Sunday, October 17, 2010

Saunders Lewis was not a fascist!

“no question Saunders Lewis is an interesting and important historical welsh figure but i do feel bound to ask what this narrow minded bigot has to offer the modern multi-lingual multi-racial and secular wales that exists at the end of the first decade of the 21st century?”

I must confess that my knowledge of Saunders Lewis (like most Welsh) is very little, mores the pity. However leigh I think we should celebrate Saunders because he did have a vision of Wales (somewhat flawed) of that did exist both in reality and as a ideal. I think it is fair to challenge him over the charge of anti Semiticism. However even that was quite common in between the wars spread across the political spectrum (which included ironically enough Leon Trotsky). It was usually directed against the perceived Jewish plutocracy. As for SL alleged Fascism, people just loved Mussolini, and even Lloyd George said nice things about Hitler (its all on tape). The war and the holocaust put an end to the love affair with Fascism and anti semiticism (except it seems amongst the extremes of right and left).

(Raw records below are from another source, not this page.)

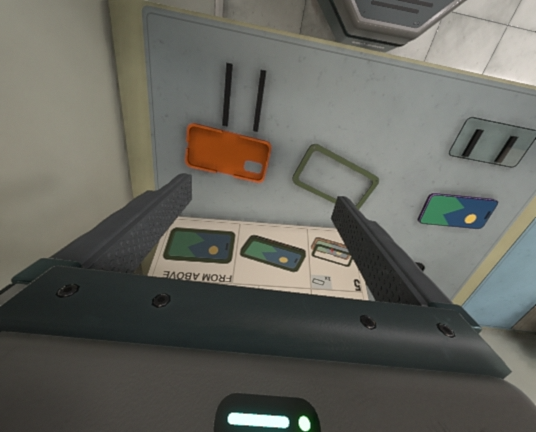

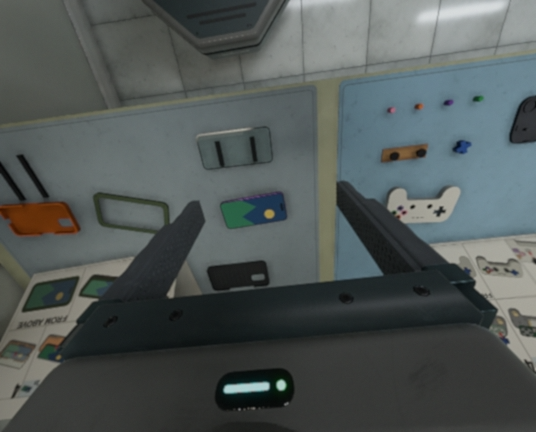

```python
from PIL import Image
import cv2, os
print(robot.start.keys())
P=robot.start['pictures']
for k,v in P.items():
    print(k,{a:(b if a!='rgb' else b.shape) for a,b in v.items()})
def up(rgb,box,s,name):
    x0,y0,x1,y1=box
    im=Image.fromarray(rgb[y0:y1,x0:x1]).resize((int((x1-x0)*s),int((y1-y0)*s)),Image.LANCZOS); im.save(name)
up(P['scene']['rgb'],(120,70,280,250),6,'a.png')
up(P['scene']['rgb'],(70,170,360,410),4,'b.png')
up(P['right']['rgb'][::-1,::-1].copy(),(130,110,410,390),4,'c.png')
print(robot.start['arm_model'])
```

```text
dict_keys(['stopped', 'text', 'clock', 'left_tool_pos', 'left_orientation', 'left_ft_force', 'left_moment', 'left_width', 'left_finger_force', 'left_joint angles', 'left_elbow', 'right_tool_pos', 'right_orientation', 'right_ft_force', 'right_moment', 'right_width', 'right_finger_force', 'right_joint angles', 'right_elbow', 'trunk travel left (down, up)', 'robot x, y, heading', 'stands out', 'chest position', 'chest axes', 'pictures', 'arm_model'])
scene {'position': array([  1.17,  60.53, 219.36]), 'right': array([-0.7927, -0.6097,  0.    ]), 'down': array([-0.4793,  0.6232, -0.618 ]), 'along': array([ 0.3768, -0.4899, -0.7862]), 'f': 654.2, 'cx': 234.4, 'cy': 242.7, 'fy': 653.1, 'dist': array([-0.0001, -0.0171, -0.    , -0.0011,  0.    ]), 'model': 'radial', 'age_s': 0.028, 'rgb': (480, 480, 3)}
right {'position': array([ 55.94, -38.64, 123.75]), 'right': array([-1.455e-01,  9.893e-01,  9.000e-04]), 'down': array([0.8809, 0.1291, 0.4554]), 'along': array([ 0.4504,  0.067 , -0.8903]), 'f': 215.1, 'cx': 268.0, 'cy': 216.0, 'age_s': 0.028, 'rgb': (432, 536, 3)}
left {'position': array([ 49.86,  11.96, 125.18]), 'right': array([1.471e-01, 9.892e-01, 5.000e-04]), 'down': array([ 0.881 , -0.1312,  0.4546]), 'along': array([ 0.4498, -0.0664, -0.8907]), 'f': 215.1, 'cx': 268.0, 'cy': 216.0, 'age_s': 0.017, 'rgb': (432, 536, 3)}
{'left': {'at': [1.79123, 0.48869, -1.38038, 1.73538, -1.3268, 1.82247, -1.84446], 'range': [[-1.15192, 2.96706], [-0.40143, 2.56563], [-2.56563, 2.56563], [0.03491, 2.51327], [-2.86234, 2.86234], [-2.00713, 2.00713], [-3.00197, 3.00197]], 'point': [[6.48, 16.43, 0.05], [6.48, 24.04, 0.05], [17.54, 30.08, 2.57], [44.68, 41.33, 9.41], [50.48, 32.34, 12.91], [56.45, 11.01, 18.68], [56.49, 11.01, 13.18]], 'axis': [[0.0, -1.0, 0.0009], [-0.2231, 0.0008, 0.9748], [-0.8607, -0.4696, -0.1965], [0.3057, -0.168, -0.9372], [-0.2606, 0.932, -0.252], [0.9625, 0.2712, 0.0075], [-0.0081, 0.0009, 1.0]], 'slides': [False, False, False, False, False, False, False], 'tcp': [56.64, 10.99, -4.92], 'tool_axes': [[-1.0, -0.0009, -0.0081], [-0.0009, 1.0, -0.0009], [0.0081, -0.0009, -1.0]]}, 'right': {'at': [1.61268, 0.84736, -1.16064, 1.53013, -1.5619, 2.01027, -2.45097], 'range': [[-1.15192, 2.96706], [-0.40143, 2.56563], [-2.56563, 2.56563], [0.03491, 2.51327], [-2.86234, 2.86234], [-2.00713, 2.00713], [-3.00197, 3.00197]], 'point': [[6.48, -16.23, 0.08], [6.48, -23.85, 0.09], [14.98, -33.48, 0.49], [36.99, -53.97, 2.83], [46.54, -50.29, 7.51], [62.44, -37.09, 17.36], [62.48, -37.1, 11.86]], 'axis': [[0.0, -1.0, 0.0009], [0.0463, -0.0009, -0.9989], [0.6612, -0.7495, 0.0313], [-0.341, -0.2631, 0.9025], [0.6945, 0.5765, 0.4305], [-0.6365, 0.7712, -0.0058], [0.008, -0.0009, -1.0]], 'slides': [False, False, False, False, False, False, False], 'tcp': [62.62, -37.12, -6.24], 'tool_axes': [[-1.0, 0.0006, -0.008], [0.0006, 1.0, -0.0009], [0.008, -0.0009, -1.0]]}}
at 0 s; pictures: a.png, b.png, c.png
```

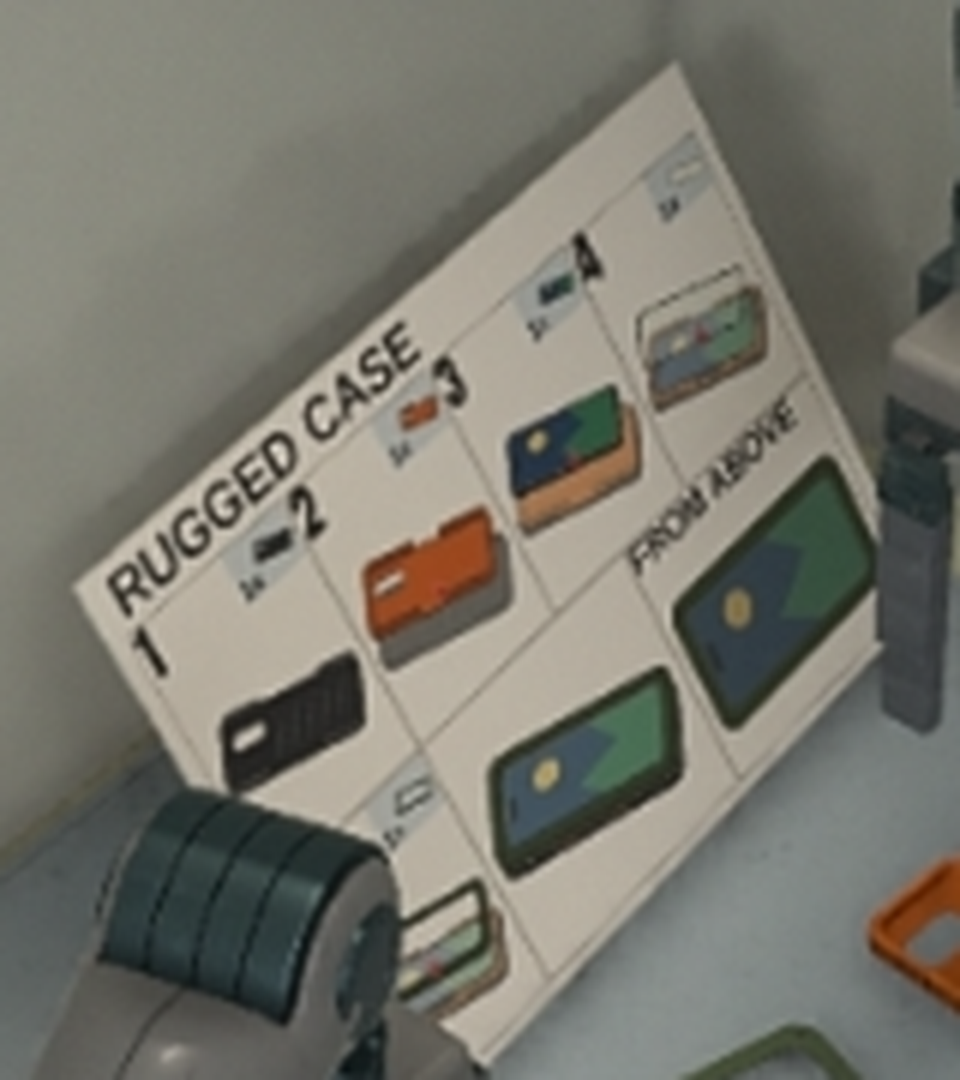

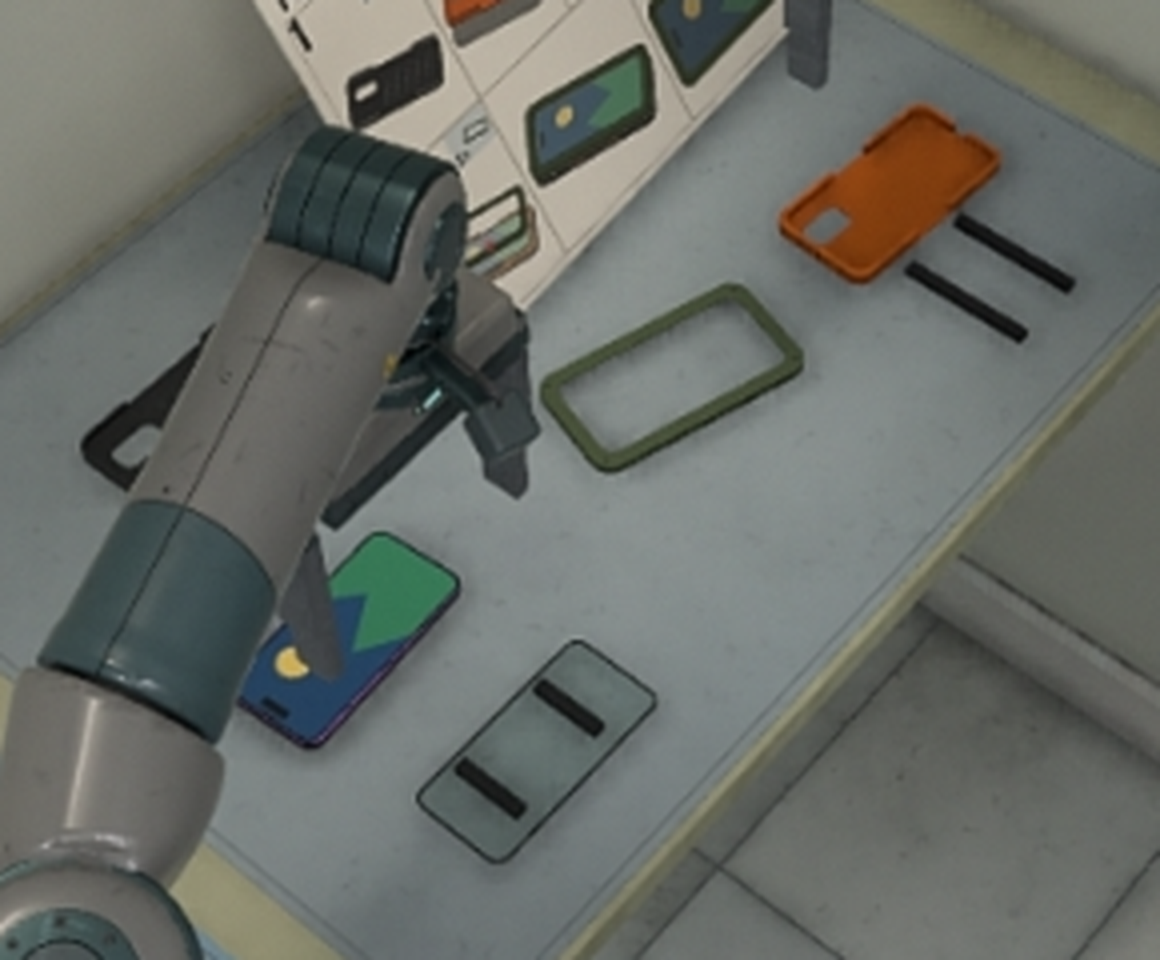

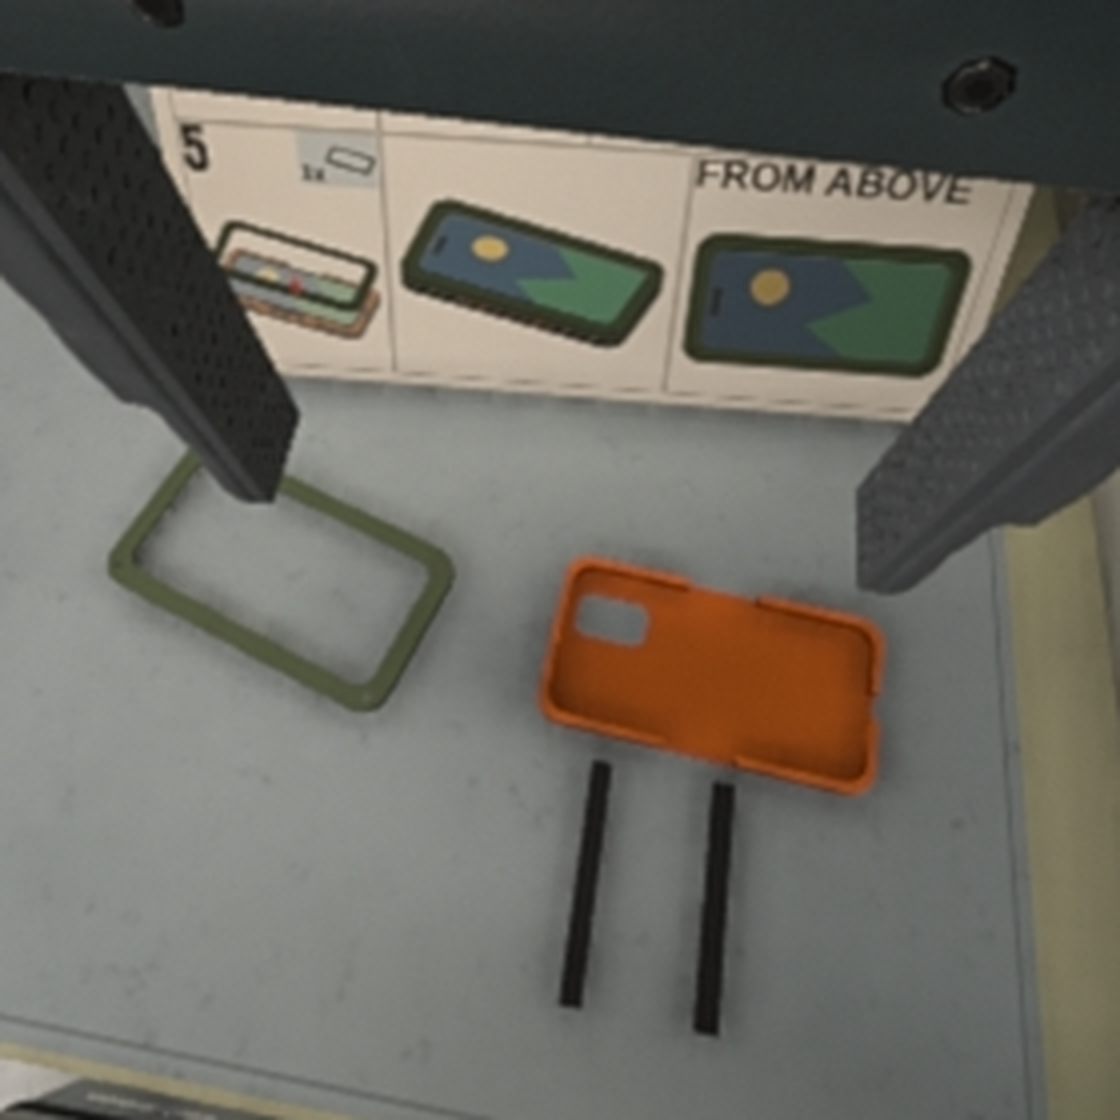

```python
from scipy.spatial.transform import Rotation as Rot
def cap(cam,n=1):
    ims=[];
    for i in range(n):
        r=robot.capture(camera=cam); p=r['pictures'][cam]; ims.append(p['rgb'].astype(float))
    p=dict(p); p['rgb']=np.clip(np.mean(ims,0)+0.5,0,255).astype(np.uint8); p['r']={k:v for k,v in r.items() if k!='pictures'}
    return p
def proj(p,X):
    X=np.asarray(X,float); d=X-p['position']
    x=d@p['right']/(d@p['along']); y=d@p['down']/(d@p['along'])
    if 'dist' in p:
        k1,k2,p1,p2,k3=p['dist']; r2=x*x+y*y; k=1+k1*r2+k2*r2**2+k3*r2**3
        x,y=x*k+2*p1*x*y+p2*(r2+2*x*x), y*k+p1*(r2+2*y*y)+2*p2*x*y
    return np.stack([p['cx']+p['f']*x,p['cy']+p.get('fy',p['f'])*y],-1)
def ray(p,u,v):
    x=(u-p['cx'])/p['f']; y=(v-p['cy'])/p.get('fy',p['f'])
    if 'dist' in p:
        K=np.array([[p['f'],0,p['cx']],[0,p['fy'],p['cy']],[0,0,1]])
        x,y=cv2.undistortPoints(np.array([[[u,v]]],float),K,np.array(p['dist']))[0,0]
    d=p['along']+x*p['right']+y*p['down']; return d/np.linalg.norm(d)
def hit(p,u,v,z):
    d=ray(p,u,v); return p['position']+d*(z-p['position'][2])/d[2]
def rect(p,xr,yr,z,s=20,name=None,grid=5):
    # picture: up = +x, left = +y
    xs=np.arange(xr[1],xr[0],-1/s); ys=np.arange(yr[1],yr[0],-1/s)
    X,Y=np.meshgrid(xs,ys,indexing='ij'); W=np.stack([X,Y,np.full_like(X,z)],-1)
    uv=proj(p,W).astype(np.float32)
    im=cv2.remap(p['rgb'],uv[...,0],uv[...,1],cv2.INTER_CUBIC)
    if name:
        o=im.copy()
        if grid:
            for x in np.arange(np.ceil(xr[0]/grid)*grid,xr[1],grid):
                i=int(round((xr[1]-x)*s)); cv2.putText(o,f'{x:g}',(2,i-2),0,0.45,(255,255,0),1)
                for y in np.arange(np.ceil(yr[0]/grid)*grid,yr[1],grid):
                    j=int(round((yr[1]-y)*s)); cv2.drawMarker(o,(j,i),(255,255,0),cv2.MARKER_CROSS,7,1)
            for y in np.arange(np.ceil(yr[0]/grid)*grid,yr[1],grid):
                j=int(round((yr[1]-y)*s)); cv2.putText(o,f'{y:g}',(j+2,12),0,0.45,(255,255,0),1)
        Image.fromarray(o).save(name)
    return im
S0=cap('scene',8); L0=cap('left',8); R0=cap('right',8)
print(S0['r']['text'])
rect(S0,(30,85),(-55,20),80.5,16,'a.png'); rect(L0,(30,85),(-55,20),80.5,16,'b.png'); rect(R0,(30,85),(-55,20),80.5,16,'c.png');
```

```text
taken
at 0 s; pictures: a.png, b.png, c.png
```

For SL the Welsh language was the one thing that represented the core of the Welsh identity (something I disagree with vigorously). For him industrialism spelt its doom, which was his dark vision. His polemic was more borne out of frustration over the fate of Wales and its native language, than as plain hated for the English and its nation, that Jon Manchip White (Cardiff born author and Professor in Tennessee) testified to in his book “journeying Boy, A Welsh Childhood” who was his good friend who recalled him proposing a toast to the Queen, hardly an act of a rabid Anglophobe. RS Thomas was certainly a Anglophobe (ironically my favourite poet). He probably had more in common with Thomas Jefferson who’s vision of America was that of small communities and not of large cities which he despised, in other words an Agrarian Republic. SL saw the salvation of Wales and its language surviving in the small communities of the west and north. It is a tribute to him that he did not spend his final years in the west but in Penarth, which must puzzle those who accuse him of his alleged rabid anti English, it could be said he was more pro Cymraeg than the former.

Also as a dedicated Catholic he would have paid heed to Pope Pius XI condemnation of both racism in Mit brennender Sorge . believe as a English speaking Welsh that SL should be celebrated for his vision of Wales and not for the calumny leveled against him. He was a pacifist who served in WWI and saw what war could do, he was wrong about WWII as was many.